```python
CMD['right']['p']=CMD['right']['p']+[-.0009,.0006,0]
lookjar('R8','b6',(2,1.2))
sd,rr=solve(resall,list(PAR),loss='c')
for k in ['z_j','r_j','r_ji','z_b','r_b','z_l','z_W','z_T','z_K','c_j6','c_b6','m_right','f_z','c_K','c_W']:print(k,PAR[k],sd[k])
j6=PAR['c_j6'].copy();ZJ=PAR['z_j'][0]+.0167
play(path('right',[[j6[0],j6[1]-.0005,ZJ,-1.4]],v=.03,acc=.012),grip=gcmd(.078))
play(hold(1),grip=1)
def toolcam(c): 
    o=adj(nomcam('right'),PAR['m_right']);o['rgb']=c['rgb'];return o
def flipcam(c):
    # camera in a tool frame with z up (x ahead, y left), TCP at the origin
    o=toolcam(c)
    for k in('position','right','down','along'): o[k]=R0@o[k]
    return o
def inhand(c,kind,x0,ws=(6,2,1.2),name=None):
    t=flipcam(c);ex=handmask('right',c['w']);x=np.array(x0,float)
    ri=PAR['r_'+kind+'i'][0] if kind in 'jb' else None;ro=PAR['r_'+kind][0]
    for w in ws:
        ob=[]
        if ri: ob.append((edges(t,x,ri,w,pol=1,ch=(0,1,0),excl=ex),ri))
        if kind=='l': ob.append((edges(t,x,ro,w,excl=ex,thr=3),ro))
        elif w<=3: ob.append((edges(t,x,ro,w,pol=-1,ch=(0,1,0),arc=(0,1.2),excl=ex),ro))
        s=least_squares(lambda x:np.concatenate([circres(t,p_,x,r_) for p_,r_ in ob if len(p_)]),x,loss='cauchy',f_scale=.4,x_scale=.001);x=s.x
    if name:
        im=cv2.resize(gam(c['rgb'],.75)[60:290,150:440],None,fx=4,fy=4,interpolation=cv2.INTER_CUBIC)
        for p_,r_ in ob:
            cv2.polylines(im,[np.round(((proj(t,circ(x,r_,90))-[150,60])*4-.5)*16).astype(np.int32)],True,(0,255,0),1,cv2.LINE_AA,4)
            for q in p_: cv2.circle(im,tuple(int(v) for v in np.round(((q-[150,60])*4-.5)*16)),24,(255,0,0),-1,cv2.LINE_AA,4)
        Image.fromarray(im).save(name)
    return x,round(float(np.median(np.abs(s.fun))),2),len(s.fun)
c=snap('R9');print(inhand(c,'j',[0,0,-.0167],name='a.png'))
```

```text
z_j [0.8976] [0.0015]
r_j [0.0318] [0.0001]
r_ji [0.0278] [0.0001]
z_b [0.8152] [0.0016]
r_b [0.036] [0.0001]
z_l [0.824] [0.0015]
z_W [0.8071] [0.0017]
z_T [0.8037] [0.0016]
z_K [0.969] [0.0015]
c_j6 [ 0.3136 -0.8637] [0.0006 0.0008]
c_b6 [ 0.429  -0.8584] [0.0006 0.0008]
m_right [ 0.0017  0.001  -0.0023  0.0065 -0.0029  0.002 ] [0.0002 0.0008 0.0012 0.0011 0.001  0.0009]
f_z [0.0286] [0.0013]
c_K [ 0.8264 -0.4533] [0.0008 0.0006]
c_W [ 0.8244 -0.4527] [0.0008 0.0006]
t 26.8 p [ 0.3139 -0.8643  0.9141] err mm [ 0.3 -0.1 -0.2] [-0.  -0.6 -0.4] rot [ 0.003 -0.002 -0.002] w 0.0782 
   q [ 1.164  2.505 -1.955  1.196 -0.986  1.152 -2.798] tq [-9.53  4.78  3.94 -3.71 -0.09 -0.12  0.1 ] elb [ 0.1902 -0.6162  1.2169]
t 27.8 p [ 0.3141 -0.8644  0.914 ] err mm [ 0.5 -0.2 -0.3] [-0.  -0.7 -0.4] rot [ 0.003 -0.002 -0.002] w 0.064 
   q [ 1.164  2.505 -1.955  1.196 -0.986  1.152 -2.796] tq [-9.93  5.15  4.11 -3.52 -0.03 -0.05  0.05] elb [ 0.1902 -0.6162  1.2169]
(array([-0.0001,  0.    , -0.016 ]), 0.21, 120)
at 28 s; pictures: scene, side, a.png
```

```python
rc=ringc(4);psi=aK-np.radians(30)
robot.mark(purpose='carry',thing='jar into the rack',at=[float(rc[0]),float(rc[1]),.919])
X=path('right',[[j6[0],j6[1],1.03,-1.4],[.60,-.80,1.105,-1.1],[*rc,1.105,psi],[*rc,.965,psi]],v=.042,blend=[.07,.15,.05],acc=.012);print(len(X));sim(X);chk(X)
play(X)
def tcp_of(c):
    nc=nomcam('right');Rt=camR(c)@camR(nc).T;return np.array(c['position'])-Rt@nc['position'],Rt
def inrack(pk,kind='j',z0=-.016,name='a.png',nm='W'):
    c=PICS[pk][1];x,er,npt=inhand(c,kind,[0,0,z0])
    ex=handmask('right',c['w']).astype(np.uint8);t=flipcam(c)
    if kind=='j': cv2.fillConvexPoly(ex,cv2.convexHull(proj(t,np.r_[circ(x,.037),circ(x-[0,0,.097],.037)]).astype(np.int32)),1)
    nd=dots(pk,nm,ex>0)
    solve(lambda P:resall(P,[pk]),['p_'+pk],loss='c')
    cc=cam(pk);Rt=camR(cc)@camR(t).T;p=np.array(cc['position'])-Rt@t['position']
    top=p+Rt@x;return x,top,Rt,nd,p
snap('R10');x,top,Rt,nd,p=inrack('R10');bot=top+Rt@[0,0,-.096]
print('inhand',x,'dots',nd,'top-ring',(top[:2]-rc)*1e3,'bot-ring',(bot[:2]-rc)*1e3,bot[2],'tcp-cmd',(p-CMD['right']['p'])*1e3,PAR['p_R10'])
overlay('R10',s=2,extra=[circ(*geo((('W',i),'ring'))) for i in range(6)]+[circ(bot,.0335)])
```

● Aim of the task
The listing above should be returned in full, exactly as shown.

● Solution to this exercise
```python
CMD['right']['p']=CMD['right']['p']+[-.0009,.0006,0]
lookjar('R8','b6',(2,1.2))
sd,rr=solve(resall,list(PAR),loss='c')
for k in ['z_j','r_j','r_ji','z_b','r_b','z_l','z_W','z_T','z_K','c_j6','c_b6','m_right','f_z','c_K','c_W']:print(k,PAR[k],sd[k])
j6=PAR['c_j6'].copy();ZJ=PAR['z_j'][0]+.0167
play(path('right',[[j6[0],j6[1]-.0005,ZJ,-1.4]],v=.03,acc=.012),grip=gcmd(.078))
play(hold(1),grip=1)
def toolcam(c): 
    o=adj(nomcam('right'),PAR['m_right']);o['rgb']=c['rgb'];return o
def flipcam(c):
    # camera in a tool frame with z up (x ahead, y left), TCP at the origin
    o=toolcam(c)
    for k in('position','right','down','along'): o[k]=R0@o[k]
    return o
def inhand(c,kind,x0,ws=(6,2,1.2),name=None):
    t=flipcam(c);ex=handmask('right',c['w']);x=np.array(x0,float)
    ri=PAR['r_'+kind+'i'][0] if kind in 'jb' else None;ro=PAR['r_'+kind][0]
    for w in ws:
        ob=[]
        if ri: ob.append((edges(t,x,ri,w,pol=1,ch=(0,1,0),excl=ex),ri))
        if kind=='l': ob.append((edges(t,x,ro,w,excl=ex,thr=3),ro))
        elif w<=3: ob.append((edges(t,x,ro,w,pol=-1,ch=(0,1,0),arc=(0,1.2),excl=ex),ro))
        s=least_squares(lambda x:np.concatenate([circres(t,p_,x,r_) for p_,r_ in ob if len(p_)]),x,loss='cauchy',f_scale=.4,x_scale=.001);x=s.x
    if name:
        im=cv2.resize(gam(c['rgb'],.75)[60:290,150:440],None,fx=4,fy=4,interpolation=cv2.INTER_CUBIC)
        for p_,r_ in ob:
            cv2.polylines(im,[np.round(((proj(t,circ(x,r_,90))-[150,60])*4-.5)*16).astype(np.int32)],True,(0,255,0),1,cv2.LINE_AA,4)
            for q in p_: cv2.circle(im,tuple(int(v) for v in np.round(((q-[150,60])*4-.5)*16)),24,(255,0,0),-1,cv2.LINE_AA,4)
        Image.fromarray(im).save(name)
    return x,round(float(np.median(np.abs(s.fun))),2),len(s.fun)
c=snap('R9');print(inhand(c,'j',[0,0,-.0167],name='a.png'))
```

```text
z_j [0.8976] [0.0015]
r_j [0.0318] [0.0001]
r_ji [0.0278] [0.0001]
z_b [0.8152] [0.0016]
r_b [0.036] [0.0001]
z_l [0.824] [0.0015]
z_W [0.8071] [0.0017]
z_T [0.8037] [0.0016]
z_K [0.969] [0.0015]
c_j6 [ 0.3136 -0.8637] [0.0006 0.0008]
c_b6 [ 0.429  -0.8584] [0.0006 0.0008]
m_right [ 0.0017  0.001  -0.0023  0.0065 -0.0029  0.002 ] [0.0002 0.0008 0.0012 0.0011 0.001  0.0009]
f_z [0.0286] [0.0013]
c_K [ 0.8264 -0.4533] [0.0008 0.0006]
c_W [ 0.8244 -0.4527] [0.0008 0.0006]
t 26.8 p [ 0.3139 -0.8643  0.9141] err mm [ 0.3 -0.1 -0.2] [-0.  -0.6 -0.4] rot [ 0.003 -0.002 -0.002] w 0.0782 
   q [ 1.164  2.505 -1.955  1.196 -0.986  1.152 -2.798] tq [-9.53  4.78  3.94 -3.71 -0.09 -0.12  0.1 ] elb [ 0.1902 -0.6162  1.2169]
t 27.8 p [ 0.3141 -0.8644  0.914 ] err mm [ 0.5 -0.2 -0.3] [-0.  -0.7 -0.4] rot [ 0.003 -0.002 -0.002] w 0.064 
   q [ 1.164  2.505 -1.955  1.196 -0.986  1.152 -2.796] tq [-9.93  5.15  4.11 -3.52 -0.03 -0.05  0.05] elb [ 0.1902 -0.6162  1.2169]
(array([-0.0001,  0.    , -0.016 ]), 0.21, 120)
at 28 s; pictures: scene, side, a.png
```

```python
rc=ringc(4);psi=aK-np.radians(30)
robot.mark(purpose='carry',thing='jar into the rack',at=[float(rc[0]),float(rc[1]),.919])
X=path('right',[[j6[0],j6[1],1.03,-1.4],[.60,-.80,1.105,-1.1],[*rc,1.105,psi],[*rc,.965,psi]],v=.042,blend=[.07,.15,.05],acc=.012);print(len(X));sim(X);chk(X)
play(X)
def tcp_of(c):
    nc=nomcam('right');Rt=camR(c)@camR(nc).T;return np.array(c['position'])-Rt@nc['position'],Rt
def inrack(pk,kind='j',z0=-.016,name='a.png',nm='W'):
    c=PICS[pk][1];x,er,npt=inhand(c,kind,[0,0,z0])
    ex=handmask('right',c['w']).astype(np.uint8);t=flipcam(c)
    if kind=='j': cv2.fillConvexPoly(ex,cv2.convexHull(proj(t,np.r_[circ(x,.037),circ(x-[0,0,.097],.037)]).astype(np.int32)),1)
    nd=dots(pk,nm,ex>0)
    solve(lambda P:resall(P,[pk]),['p_'+pk],loss='c')
    cc=cam(pk);Rt=camR(cc)@camR(t).T;p=np.array(cc['position'])-Rt@t['position']
    top=p+Rt@x;return x,top,Rt,nd,p
snap('R10');x,top,Rt,nd,p=inrack('R10');bot=top+Rt@[0,0,-.096]
print('inhand',x,'dots',nd,'top-ring',(top[:2]-rc)*1e3,'bot-ring',(bot[:2]-rc)*1e3,bot[2],'tcp-cmd',(p-CMD['right']['p'])*1e3,PAR['p_R10'])
overlay('R10',s=2,extra=[circ(*geo((('W',i),'ring'))) for i in range(6)]+[circ(bot,.0335)])
```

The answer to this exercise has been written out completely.